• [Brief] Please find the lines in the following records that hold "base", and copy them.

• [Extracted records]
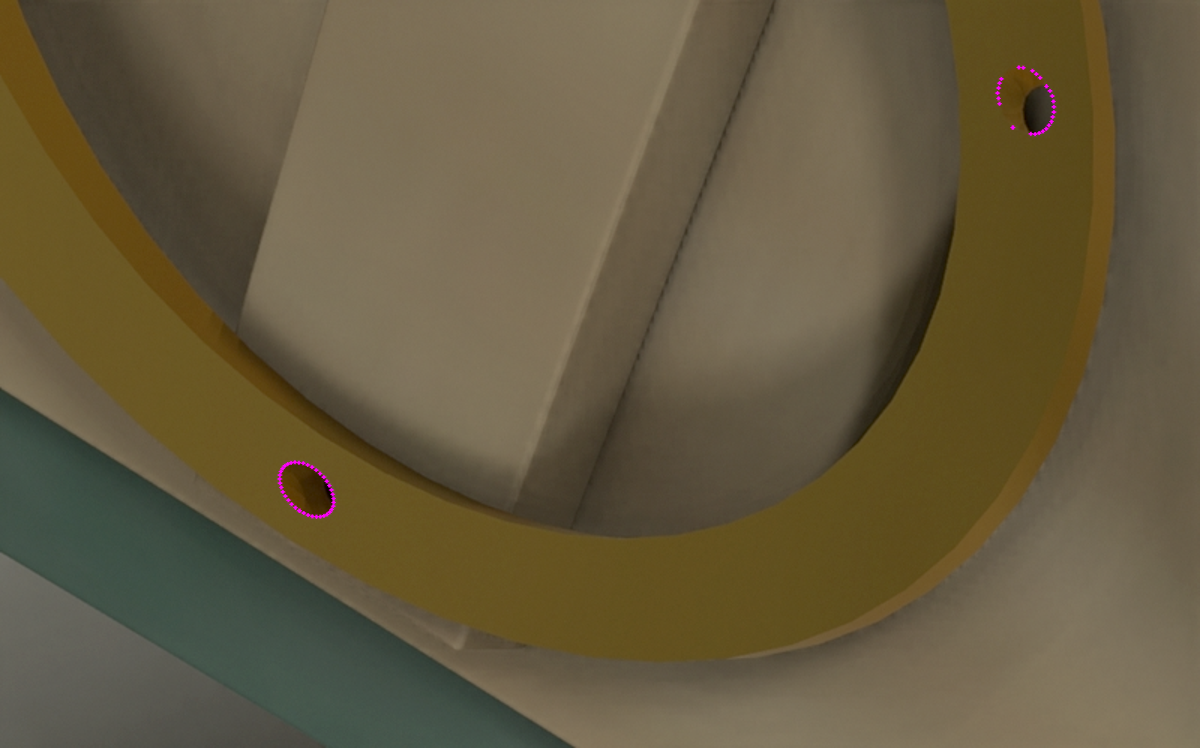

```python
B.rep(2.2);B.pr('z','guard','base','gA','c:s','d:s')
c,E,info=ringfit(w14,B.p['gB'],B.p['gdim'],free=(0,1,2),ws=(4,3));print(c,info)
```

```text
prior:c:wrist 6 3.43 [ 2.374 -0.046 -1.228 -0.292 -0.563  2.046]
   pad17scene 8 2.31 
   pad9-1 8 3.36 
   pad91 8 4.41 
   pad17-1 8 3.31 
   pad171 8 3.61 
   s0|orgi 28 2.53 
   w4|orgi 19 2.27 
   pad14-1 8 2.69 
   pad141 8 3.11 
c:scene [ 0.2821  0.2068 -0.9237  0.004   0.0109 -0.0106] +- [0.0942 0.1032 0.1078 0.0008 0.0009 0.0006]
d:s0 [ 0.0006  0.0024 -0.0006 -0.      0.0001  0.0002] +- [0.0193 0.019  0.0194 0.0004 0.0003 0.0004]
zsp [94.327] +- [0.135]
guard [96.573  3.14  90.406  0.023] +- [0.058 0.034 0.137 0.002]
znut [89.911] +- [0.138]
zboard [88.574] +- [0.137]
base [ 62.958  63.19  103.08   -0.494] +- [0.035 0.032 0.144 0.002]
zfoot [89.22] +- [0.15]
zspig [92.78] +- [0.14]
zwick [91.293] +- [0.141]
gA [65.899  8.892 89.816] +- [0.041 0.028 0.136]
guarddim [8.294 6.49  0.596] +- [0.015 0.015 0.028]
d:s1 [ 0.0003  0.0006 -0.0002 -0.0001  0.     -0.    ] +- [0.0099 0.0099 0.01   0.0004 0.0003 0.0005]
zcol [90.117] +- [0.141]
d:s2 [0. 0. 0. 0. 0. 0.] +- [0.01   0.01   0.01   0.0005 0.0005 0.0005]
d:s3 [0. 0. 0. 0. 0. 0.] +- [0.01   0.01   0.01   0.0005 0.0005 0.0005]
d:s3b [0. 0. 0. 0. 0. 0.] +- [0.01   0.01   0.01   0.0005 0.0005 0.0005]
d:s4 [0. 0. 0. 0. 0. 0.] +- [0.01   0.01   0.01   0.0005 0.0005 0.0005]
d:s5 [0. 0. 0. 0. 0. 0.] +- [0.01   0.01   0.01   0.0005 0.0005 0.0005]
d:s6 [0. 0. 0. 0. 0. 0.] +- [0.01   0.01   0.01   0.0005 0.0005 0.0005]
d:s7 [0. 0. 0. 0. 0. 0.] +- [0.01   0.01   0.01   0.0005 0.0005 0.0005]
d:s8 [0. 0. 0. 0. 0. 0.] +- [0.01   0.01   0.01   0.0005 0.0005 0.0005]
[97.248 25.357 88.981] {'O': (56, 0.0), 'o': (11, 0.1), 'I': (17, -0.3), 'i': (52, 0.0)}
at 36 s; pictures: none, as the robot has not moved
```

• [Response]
B.rep(2.2);B.pr('z','guard','base','gA','c:s','d:s')
base [ 62.958  63.19  103.08   -0.494] +- [0.035 0.032 0.144 0.002]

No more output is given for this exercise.